Sunday, August 22, 2010


“They eat with forks,” Thanpuii reminded the student who was laying out the silverware. This is just one example of many cultural nuances that surfaced in preparing dinner for the Tahitians. Between the Indian missionaries, the Samoan natives, the Tahitian rugby players, and my American self, the entire afternoon was a master’s class in culture and cross-cultural relations. It was chaotic and fascinating. And the food was all right.

My school’s staff and student prefects have been divided into 3 groups, which change duty each day. That is, group 1 prepared food yesterday, group 2 was on duty today, group 3 will come in tomorrow, group 1 the day after. As a member of group 2, I spent the late afternoon and most of the evening preparing dinner with teachers and a bunch of year 12s and 13s. While I’m not too keen on teaching, it’s extra-curricular activities like this where the setting is less formal that I relish the job.

Structurally, the schedule of events was Samoan: we cooked the food, watched the Tahitian guests eat, then the teachers ate, and then the students. I spent most of the day hovering in the background trying to help when I could, but mostly leaving the main thrust of the meal preparation to others. Too many cooks spoil the soup (or in this case, the curry), and I didn’t want to mettle with what seemed like a pretty organized system. So I laid back.

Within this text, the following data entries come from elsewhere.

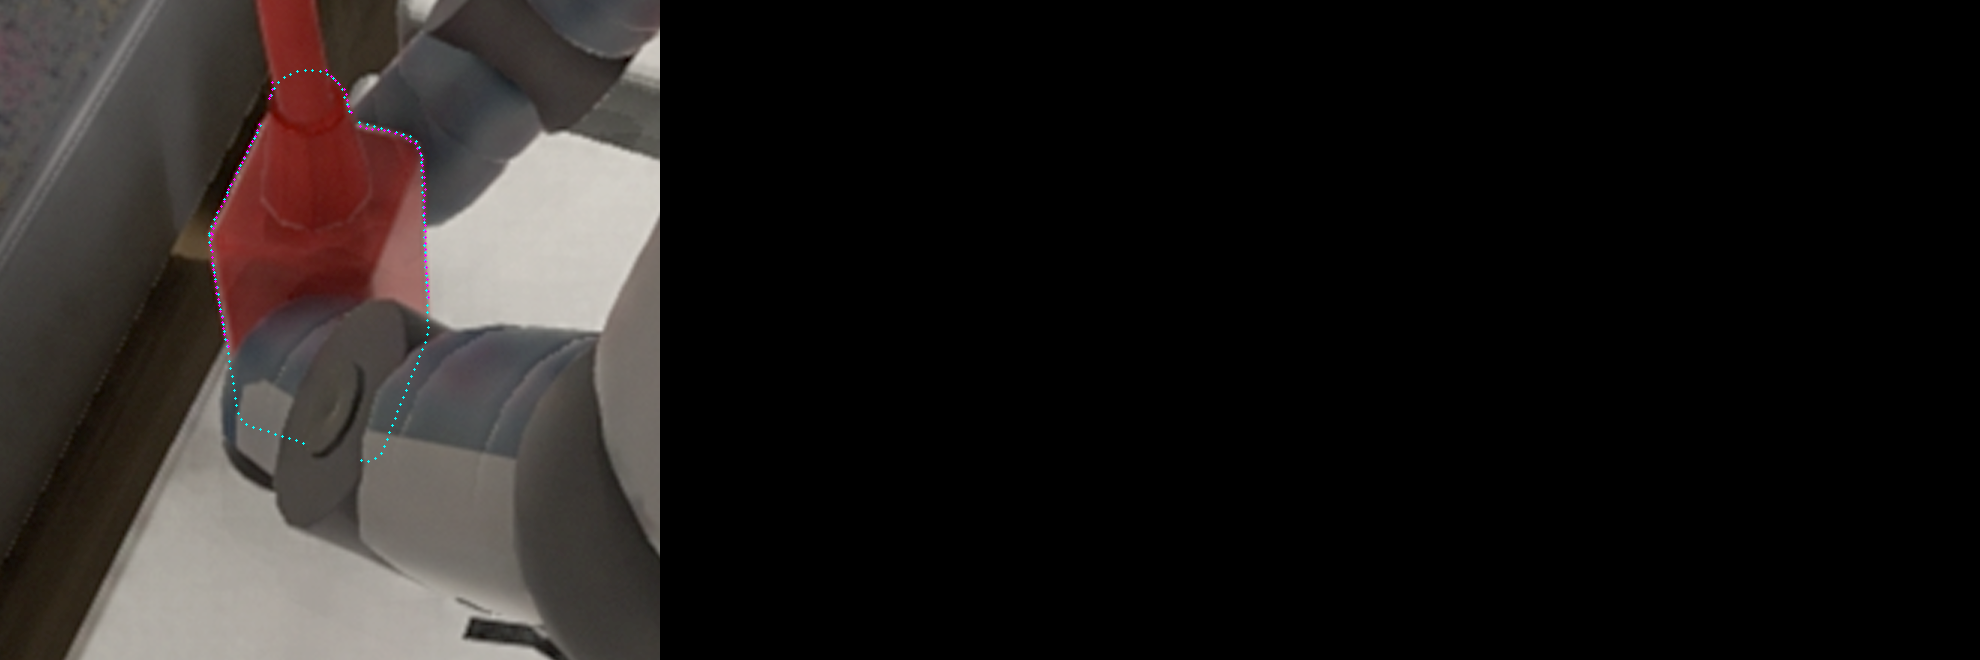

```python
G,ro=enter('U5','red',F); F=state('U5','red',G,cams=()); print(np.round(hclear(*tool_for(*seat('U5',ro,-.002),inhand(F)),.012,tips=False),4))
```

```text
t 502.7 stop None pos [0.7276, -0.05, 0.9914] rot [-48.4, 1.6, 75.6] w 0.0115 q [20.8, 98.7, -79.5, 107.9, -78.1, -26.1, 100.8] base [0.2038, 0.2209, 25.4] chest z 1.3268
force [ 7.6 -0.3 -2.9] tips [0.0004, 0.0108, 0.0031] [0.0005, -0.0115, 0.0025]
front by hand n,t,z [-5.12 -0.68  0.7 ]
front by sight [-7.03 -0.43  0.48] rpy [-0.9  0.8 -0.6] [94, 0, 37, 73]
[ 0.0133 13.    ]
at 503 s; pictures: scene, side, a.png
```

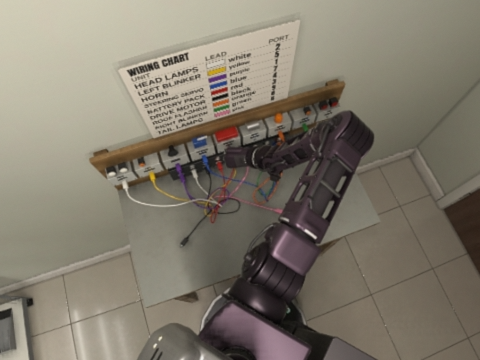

Tahiti was colonized by France, and the Tahitian rugby teams consequently speaks French. No English. Since our non-French-speaking staff has been charged with organizing the team’s logistics, language is a key issue. I’ve been on Savai’i since the team arrived, and hopes were high I would be able to communicate with the Tahitians. Sorry, everybody. I took four and a half years of Spanish, which is of no use in this situation. Everyone’s been getting by with pantomime and pictures though, which works well enough.

Communication has been a bigger problem with the Oceania Rugby Union giving our staff certain directives that haven’t gone over well in practice. For example, the union told us that the team should eat lots of fruits and vegetables. At last night’s dinner, the team barely touched the fruits and vegetables, instead opting for meat. I think some students and staff were miffed about this, but I think these sort of kinks will get worked out over the next 2 weeks.

It was hilarious watching students interact. My year 13 Amanda was a Chatty Cathy going on and on about how the Tahitians don’t like the food and only ate scrambled eggs and toast for breakfast and how the girls from group 1 got in trouble last night for being too cheeky with the players and how it’s strange that they drink so much juice and blah blah blah.

Dinner was served buffet-style, but the girls, who changed into pulatasis just before dinner was served, tripped over one another for the opportunity to go around to offer the players extra food or to fill up their drinks. Romance can be taboo in Samoa, and having a slew of athletic, exotic young men is a rare treat for a female adolescent.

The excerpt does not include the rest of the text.